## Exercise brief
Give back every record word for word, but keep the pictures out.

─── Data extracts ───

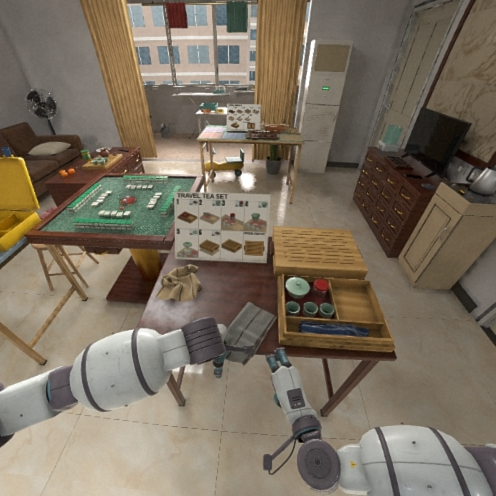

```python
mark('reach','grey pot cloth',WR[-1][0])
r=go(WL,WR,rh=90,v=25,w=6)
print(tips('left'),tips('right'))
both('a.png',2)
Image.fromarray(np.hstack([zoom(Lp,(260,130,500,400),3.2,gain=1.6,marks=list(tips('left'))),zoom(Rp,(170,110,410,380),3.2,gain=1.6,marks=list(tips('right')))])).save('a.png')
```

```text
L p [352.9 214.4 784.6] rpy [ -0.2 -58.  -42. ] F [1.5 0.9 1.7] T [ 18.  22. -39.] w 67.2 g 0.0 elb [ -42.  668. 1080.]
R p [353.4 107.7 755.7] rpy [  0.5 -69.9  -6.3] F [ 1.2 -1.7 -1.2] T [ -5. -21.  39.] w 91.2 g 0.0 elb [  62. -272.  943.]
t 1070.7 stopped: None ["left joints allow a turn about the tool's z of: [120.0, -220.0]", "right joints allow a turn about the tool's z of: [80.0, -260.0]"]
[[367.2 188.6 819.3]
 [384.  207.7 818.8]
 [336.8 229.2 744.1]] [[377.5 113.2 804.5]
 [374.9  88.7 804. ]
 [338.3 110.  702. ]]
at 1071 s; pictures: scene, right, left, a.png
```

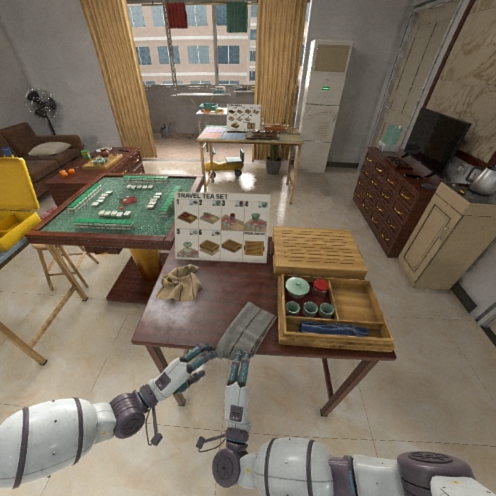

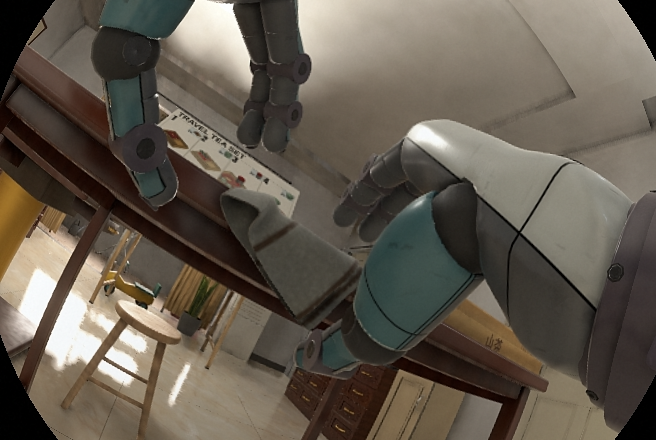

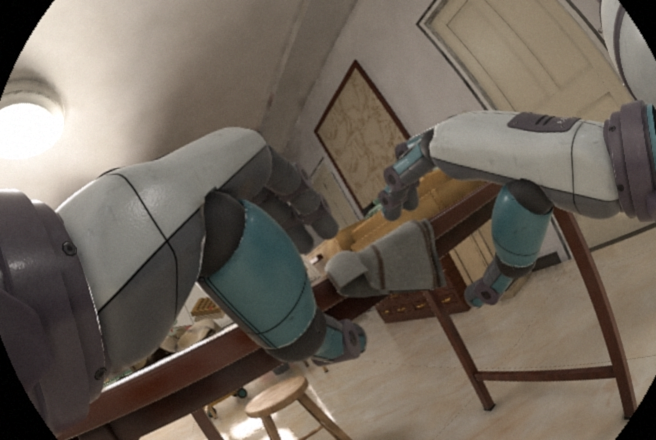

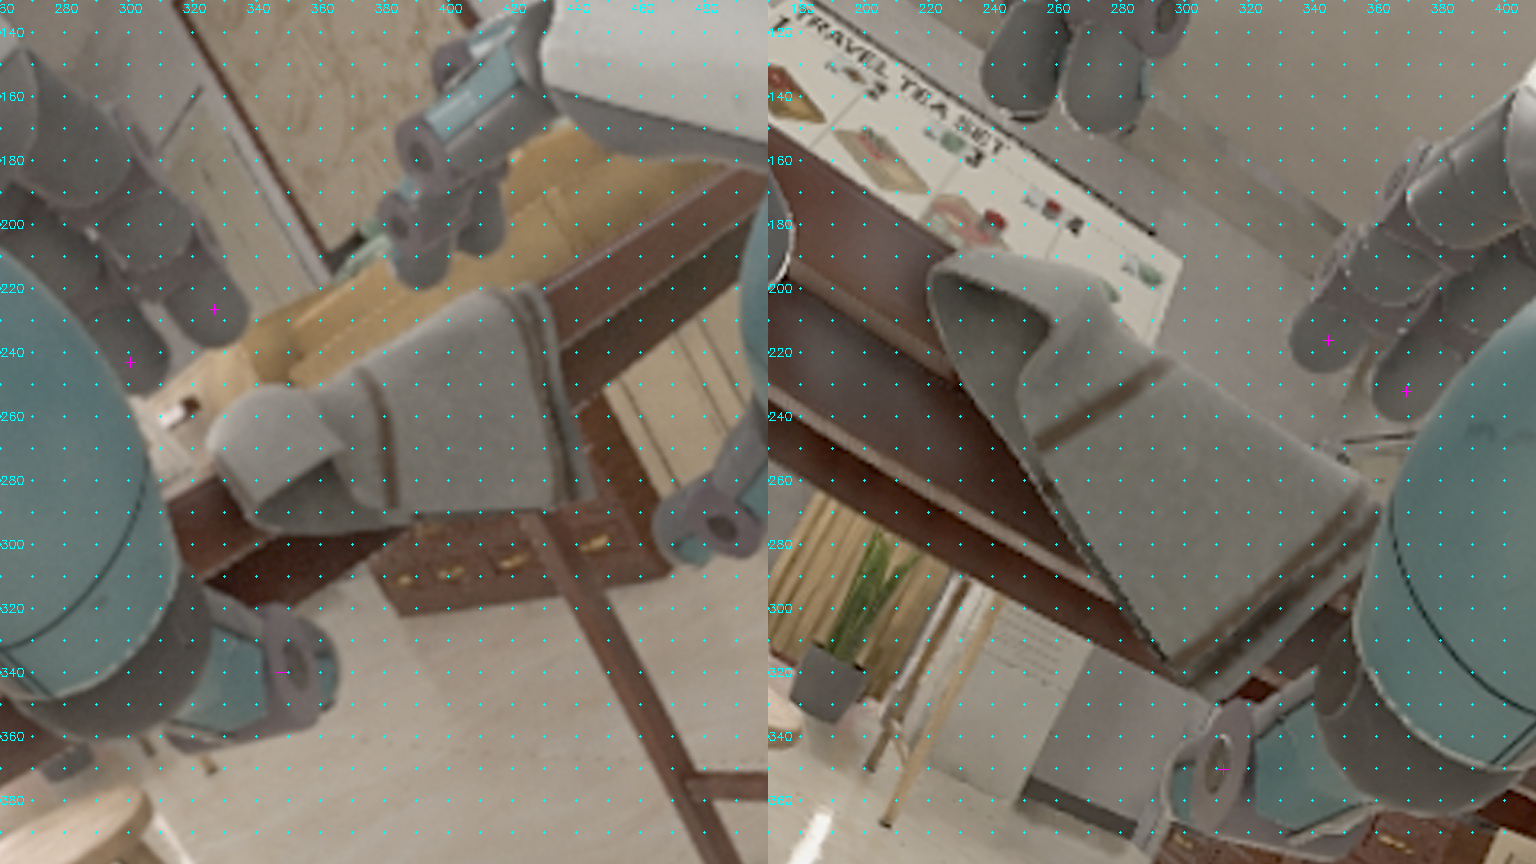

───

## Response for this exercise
```python
mark('reach','grey pot cloth',WR[-1][0])
r=go(WL,WR,rh=90,v=25,w=6)
print(tips('left'),tips('right'))
both('a.png',2)
Image.fromarray(np.hstack([zoom(Lp,(260,130,500,400),3.2,gain=1.6,marks=list(tips('left'))),zoom(Rp,(170,110,410,380),3.2,gain=1.6,marks=list(tips('right')))])).save('a.png')
```

```text
L p [352.9 214.4 784.6] rpy [ -0.2 -58.  -42. ] F [1.5 0.9 1.7] T [ 18.  22. -39.] w 67.2 g 0.0 elb [ -42.  668. 1080.]
R p [353.4 107.7 755.7] rpy [  0.5 -69.9  -6.3] F [ 1.2 -1.7 -1.2] T [ -5. -21.  39.] w 91.2 g 0.0 elb [  62. -272.  943.]
t 1070.7 stopped: None ["left joints allow a turn about the tool's z of: [120.0, -220.0]", "right joints allow a turn about the tool's z of: [80.0, -260.0]"]
[[367.2 188.6 819.3]
 [384.  207.7 818.8]
 [336.8 229.2 744.1]] [[377.5 113.2 804.5]
 [374.9  88.7 804. ]
 [338.3 110.  702. ]]
at 1071 s; pictures: scene, right, left, a.png
```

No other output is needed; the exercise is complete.